No es eficiente, por supuesto, porque lo que es gratuito se utiliza de manera desproporcionada. Si un viaje en metro tiene coste cero para el usuario, el incentivo a viajar, también cuando no haga falta, es muy alto. Pero el coste de producir el servicio para la compañía municipal de transportes no es cero, ni mucho menos. Y el coste social que recae sobre todos nosotros es mucho mayor, si tenemos en cuenta que la contaminación, la congestión del tráfico, los inconvenientes para los demás ciudadanos y el uso de energías no renovables apenas entran en el billete, ampliamente subvencionado, que pagamos. Si queremos solucionar esos problemas sociales, lo que habría que hacer es encarecer -y mucho- el metro y el autobús.

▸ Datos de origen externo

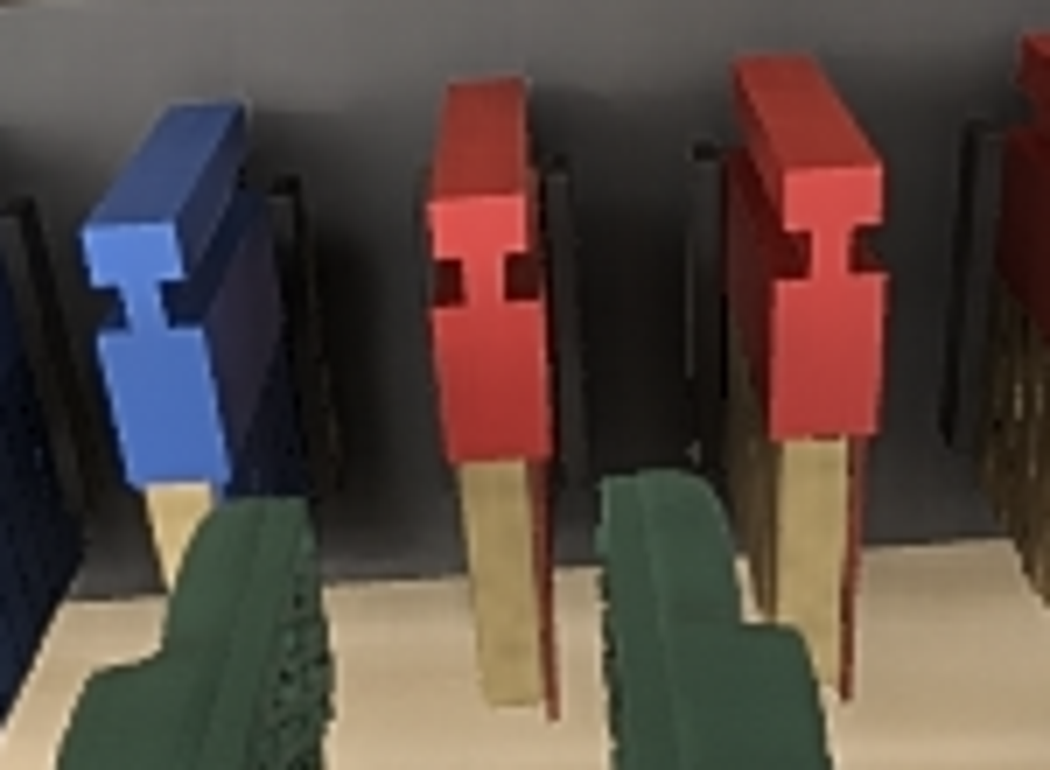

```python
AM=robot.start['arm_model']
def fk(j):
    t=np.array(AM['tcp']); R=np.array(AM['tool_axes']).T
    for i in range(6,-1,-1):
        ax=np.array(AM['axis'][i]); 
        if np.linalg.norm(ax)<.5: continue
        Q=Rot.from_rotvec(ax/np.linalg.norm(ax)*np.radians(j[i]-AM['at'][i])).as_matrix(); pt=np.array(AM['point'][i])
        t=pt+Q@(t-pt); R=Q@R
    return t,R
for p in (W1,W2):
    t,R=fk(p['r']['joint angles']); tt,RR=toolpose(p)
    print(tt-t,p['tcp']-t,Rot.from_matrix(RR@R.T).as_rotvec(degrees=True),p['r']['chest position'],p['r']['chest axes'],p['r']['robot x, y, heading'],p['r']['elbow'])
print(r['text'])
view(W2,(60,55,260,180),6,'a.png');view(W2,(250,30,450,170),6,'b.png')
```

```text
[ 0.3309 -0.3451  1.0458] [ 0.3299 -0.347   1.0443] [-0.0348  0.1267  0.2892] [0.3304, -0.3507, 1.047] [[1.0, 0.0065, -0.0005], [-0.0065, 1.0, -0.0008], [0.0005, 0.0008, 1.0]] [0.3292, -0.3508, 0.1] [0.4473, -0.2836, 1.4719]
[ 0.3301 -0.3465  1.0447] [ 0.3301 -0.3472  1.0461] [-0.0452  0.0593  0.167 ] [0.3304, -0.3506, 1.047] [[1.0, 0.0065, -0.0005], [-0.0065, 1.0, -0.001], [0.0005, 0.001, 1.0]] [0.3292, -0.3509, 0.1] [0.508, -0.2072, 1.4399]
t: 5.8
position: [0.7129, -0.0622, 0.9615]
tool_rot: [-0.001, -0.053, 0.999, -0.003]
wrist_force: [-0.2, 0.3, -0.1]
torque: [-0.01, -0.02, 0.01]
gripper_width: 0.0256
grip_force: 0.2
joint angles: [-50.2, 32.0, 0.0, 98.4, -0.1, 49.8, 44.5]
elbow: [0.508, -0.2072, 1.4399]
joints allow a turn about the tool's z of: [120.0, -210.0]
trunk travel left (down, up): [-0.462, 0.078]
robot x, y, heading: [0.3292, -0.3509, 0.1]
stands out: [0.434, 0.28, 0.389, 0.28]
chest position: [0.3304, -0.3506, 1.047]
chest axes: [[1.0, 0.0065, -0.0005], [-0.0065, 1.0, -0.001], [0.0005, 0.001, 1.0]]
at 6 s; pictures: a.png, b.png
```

Pero, como ya he apuntado antes, me parece que, independientemente de las posibles razones de conveniencia política que puedan haber aconsejado esas promesas, no es justo que se concedan esas ventajas precisamente a los jóvenes. Y hablamos aquí de justicia distributiva, es decir, de cómo se reparten las cargas y los beneficios. El transporte urbano corre gracias al petróleo, a la electricidad,... y a los impuestos de los ciudadanos, que cubren una parte importante de los costes. Por tanto, cuando se promete transporte gratuito, lo que se está haciendo es imponer un gravamen extraordinario, no sólo sobre los demás viajeros, que quizá tendrán que pagar más por sus trayectos, sino también sobre ciudadanos que no viajan. Y la pregunta clave es: ¿está justificado ese reparto de costes para unos y de beneficios para otros?

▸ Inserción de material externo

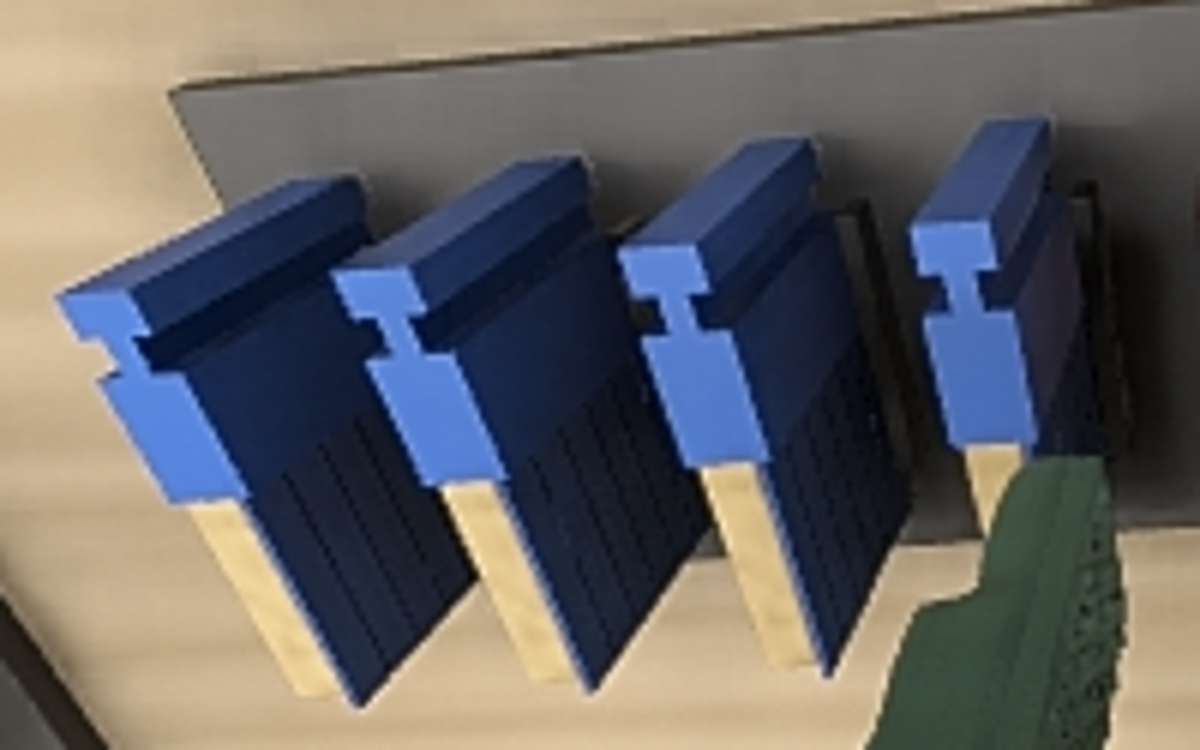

¿Hay razones objetivas para que unos ciudadanos disfruten de viajes gratis, a costa de los impuestos de otros? Las hay, por supuesto, más o menos discutibles, pero probablemente correctas: para los minusválidos, por ejemplo, que merecen que la sociedad les ayude a llevar una vida que se parezca en lo posible a la de los demás; o para las personas retiradas, quizá como compensación por lo reducido de sus pensiones, sobre todo si sólo pueden disfrutar del transporte gratuito fuera de las horas de congestión en el transporte.

Pero en el caso de los jóvenes, me cuesta ver las razones que avalan esa medida. ¿Por qué transporte gratuito y no comida gratuita o ropa gratuita? ¿Porque la comida es un bien privado y el transporte corre a cargo del Ayuntamiento, es decir, de una masa anónima de ciudadanos pagadores de impuestos? ¿Qué efectos positivos esperamos de la gratuidad del transporte? ¿Más incentivos para estudiar o trabajar, para llevar una vida sana o para participar en actividades de promoción y servicio social? Y, ¿por qué los jóvenes, y no otros colectivos, como las madres con niños o los inmigrantes?

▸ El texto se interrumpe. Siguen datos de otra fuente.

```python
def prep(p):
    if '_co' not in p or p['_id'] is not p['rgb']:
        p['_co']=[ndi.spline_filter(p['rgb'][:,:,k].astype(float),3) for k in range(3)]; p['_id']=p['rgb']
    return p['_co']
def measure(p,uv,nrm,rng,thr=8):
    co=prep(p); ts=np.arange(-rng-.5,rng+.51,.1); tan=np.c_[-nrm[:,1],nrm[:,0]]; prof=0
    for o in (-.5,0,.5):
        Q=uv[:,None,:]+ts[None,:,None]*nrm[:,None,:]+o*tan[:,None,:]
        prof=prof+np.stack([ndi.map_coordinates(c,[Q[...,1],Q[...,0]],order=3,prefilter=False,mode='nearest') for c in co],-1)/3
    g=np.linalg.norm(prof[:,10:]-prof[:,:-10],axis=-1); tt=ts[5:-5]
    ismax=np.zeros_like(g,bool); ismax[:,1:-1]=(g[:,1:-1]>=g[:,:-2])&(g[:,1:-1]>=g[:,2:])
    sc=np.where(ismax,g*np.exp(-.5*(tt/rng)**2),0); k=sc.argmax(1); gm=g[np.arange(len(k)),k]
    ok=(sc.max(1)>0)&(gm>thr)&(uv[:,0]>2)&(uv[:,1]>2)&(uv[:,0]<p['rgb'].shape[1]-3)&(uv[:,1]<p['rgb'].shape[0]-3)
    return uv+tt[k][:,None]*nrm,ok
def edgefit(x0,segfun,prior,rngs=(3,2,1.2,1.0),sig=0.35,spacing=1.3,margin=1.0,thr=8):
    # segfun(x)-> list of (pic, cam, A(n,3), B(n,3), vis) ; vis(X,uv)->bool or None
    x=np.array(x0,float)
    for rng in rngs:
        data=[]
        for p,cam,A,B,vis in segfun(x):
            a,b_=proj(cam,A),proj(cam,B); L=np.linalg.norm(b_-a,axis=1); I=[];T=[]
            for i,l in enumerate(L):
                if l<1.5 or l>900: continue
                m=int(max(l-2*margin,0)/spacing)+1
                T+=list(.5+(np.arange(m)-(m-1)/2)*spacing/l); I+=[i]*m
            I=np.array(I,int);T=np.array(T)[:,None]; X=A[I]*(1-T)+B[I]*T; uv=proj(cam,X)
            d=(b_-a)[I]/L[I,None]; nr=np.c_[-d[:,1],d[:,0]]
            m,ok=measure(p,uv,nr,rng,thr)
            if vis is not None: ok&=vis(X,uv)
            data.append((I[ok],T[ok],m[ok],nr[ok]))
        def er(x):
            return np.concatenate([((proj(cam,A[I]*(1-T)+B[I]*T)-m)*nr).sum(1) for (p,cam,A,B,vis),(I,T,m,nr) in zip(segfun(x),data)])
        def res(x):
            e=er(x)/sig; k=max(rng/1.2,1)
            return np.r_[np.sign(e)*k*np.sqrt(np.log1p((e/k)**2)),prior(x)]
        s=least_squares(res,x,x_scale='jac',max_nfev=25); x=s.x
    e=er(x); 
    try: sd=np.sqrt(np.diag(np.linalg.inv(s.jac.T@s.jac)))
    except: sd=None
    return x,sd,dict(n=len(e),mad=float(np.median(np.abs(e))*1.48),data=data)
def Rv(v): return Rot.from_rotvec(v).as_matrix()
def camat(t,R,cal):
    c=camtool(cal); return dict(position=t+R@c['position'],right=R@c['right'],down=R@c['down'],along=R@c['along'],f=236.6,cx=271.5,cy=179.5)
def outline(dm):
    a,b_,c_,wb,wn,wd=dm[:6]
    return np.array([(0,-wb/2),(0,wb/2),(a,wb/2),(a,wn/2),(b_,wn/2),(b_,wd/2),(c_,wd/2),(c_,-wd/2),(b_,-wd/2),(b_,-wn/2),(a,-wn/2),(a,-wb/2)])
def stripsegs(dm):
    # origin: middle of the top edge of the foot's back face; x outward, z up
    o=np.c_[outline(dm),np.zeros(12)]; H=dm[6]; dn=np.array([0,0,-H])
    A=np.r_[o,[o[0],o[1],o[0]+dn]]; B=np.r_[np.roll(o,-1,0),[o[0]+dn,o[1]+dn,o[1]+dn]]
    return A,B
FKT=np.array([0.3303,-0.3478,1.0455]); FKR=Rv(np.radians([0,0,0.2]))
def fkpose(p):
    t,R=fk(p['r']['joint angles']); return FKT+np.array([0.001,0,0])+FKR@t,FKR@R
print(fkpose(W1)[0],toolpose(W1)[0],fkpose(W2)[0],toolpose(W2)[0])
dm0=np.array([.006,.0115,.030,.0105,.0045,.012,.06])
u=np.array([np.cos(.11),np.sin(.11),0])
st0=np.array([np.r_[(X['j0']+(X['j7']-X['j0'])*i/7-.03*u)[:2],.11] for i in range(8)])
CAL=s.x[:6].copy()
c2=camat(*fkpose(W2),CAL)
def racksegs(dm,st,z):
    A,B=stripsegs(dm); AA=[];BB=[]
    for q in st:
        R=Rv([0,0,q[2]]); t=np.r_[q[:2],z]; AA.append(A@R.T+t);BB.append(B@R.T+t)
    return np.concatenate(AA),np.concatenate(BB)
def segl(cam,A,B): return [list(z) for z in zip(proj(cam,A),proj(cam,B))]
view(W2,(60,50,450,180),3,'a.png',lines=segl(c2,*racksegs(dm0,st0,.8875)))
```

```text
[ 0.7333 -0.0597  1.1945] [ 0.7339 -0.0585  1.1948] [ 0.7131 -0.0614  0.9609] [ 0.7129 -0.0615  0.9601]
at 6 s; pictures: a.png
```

"Bueno, ya te has desahogado", me dice el lector. La verdad es que no pretendía desahogarme contra los políticos ni contra los jóvenes. Quería transmitir un mensaje: nuestra percepción de la justicia de la sociedad en que vivimos está hecha de un delicado equilibrio entre lo que damos y lo que recibimos, o mejor, entre la percepción subjetiva del equilibrio entre lo que damos y lo que recibimos. Pequeños detalles como la promesa del transporte gratuito acaban influyendo en nuestra valoración de la justicia de la sociedad en que vivimos. Por eso son detalles importantes. Y, sobre todo, conviene que los políticos y gobernantes nos enseñen a razonar en términos de lo que es una sociedad justa. Y promesas como la que comentamos no ayudan a ese aprendizaje.

No tiene sentido que llevemos una contabilidad de lo que damos y de lo que recibimos, de modo que, al final del día, podamos afirmar que hoy el Ayuntamiento me debe tres euros, que es la diferencia entre lo que he dado y lo que he recibido en forma de servicios municipales. Hemos de dar con generosidad a la sociedad, porque es nuestra sociedad, la casa donde vivimos, la ciudad en la que nos movemos. Y sólo seremos generosos en esa contribución al bien común si tenemos la impresión de que ese reparto entre dar y recibir está más o menos equilibrado. O mejor, si estamos dispuestos a dar más, porque los que reciben más lo merecen.

Antonio Argandoña es profesor de IESE.